Northwest Territories, NEB assess potential of Canol shale oil reservoir on Mackenzie plain

Aug. 12, 2015
The Devonian Canol shale in Canada's Northwest Territories holds an estimated 145 billion bbl of oil in place while the thinner Bluefish shale contains an estimated 45 billion bbl OIP, Canada's National Energy Board and Northwest Territories jointly said.

The Devonian Canol shale in Canada's Northwest Territories holds an estimated 145 billion bbl of oil in place while the thinner Bluefish shale contains an estimated 45 billion bbl OIP, Canada's National Energy Board and Northwest Territories jointly said.

In a government assessment of the two formations, NEB and the Northwest Territories government officials stopped short of giving estimates for recoverable oil reserves, saying Canol and Bluefish well test results are not yet publicly available.

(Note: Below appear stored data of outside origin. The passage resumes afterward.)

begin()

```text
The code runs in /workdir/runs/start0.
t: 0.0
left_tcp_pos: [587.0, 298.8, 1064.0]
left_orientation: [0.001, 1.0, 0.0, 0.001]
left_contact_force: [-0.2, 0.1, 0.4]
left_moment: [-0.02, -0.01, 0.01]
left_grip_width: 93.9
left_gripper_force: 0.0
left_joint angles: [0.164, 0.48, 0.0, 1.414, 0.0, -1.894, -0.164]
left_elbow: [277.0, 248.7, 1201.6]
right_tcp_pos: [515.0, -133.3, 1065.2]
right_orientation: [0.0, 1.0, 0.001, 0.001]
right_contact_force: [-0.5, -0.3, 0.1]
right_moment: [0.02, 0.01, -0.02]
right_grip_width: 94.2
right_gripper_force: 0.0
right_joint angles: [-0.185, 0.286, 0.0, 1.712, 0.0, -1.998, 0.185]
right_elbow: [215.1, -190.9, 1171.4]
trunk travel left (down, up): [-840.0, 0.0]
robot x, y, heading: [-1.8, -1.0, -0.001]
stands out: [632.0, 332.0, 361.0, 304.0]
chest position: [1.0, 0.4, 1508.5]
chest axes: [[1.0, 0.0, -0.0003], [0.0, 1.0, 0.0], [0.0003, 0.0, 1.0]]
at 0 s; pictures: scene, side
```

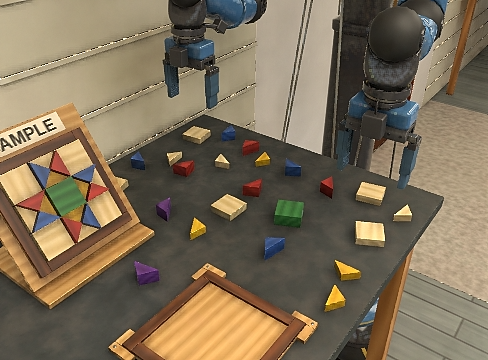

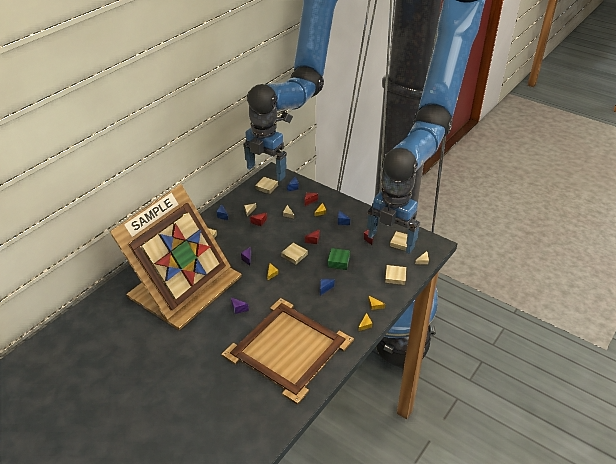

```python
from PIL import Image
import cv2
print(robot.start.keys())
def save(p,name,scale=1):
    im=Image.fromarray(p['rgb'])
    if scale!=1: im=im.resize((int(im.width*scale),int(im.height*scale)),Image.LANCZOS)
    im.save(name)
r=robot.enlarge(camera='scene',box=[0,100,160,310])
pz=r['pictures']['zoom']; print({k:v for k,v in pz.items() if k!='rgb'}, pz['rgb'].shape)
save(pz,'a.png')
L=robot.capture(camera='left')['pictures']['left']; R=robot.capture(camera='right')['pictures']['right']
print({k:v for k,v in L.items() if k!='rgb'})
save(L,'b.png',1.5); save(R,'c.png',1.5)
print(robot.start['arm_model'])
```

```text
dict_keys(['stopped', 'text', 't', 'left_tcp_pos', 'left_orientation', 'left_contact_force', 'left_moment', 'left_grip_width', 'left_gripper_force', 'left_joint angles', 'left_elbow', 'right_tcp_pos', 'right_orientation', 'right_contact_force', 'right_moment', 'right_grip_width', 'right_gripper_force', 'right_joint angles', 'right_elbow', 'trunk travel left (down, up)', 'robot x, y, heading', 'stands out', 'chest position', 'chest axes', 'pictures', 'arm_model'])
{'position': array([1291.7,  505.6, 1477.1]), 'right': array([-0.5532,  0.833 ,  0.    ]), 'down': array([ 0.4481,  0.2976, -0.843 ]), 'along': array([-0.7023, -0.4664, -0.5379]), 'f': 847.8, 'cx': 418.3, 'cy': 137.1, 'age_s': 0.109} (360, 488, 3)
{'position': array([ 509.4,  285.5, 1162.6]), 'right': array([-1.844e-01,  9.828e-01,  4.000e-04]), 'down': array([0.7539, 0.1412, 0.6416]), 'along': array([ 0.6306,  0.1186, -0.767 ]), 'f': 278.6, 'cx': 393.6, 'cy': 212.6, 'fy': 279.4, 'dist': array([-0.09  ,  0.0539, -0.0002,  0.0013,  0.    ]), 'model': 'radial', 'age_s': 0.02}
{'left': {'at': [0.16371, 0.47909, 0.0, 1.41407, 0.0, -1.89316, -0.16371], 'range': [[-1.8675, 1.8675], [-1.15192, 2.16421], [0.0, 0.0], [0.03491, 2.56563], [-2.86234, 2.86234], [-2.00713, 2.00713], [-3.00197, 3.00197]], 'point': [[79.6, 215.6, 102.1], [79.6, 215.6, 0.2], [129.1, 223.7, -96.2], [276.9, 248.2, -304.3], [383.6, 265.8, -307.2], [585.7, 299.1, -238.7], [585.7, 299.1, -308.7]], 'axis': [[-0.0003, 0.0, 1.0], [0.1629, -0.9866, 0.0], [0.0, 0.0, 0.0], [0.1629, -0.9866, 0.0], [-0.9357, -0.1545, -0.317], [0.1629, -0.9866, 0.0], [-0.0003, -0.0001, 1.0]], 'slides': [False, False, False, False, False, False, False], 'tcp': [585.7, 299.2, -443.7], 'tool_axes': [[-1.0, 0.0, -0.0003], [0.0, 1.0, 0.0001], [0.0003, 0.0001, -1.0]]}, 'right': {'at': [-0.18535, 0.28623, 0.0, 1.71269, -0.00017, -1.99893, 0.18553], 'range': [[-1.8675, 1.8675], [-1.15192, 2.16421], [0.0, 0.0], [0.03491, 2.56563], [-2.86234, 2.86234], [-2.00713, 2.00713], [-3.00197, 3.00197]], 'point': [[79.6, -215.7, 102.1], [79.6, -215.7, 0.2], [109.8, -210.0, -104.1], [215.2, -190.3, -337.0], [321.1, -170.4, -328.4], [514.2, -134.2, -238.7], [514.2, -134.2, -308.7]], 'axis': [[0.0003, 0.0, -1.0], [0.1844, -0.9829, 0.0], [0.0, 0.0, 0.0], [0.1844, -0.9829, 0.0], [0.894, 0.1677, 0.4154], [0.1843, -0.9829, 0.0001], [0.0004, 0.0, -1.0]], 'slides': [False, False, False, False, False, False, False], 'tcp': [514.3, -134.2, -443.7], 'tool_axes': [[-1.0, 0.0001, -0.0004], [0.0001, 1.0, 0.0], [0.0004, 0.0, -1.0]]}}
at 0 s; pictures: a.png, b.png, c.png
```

The MacKenzie plain area has attracted oil and gas exploration for decades following a 1920 discovery in Norman Wells oil field, where an accumulation of oil is trapped in the updip end of a Middle Devonian reef (OGJ, Feb. 20, 1995, p. 94).

The Canol shale and Bluefish zone extend between the MacKenzie and Franklin Mountains. The MacKenzie plain is part of the Mackenzie Arc exploration region within the Northern Canadian Mainland Sedimentary Basin. The Canol area is remote and lacks infrastructure.

Recently, NEB said 14 exploration licenses have been granted for Canol since 2010-11 for a total of $627.5 million (Can.) in work-bid commitments. Seven exploration wells were drilled since 2012.

OIP estimates were calculated using a probability model also used to assess volumes in British Columbia's Montney formation and Saskatchewan's Bakken formation, NEB said.

Northwest Territories Minister of Industry, Tourism, and Investment David Ramsay said, "This study confirms what we have known all along-that there is significant petroleum potential."

NEB said the closest available comparison to the Canol shale's recoverability is the Permian basin of Texas, where operators report expected recovery factors around 3%.

Large areas of the Canol shale are at much shallower depths than other shale oil prospects, and the lower pressures might make recovery more difficult, NEB warned. If a 3% recovery rate were possible, the Canol shale could produce 4.35 billion bbl, NEB said.

Majors explore Canol

ConocoPhillips Canada received approval in 2013 from the Sahtu Land and Water Board to use horizontal drilling and multistage hydraulic fracturing for exploration in Canol. The major later applied to the Northwest Territories for a significant discovery declaration for a well south of Norman Wells.

"We have applied for a Significant Discovery Declaration and although this, as well as a subsequent Significant Discovery License, is a positive indication for a play, it does not indicate commercial viability," a ConocoPhillips spokeswoman told UOGR. "We keep this information confidential for 2 years so we are unable to provide any further details."

As of June 4, she said ConocoPhillips planned no additional exploration in the Canol shale for the foreseeable future.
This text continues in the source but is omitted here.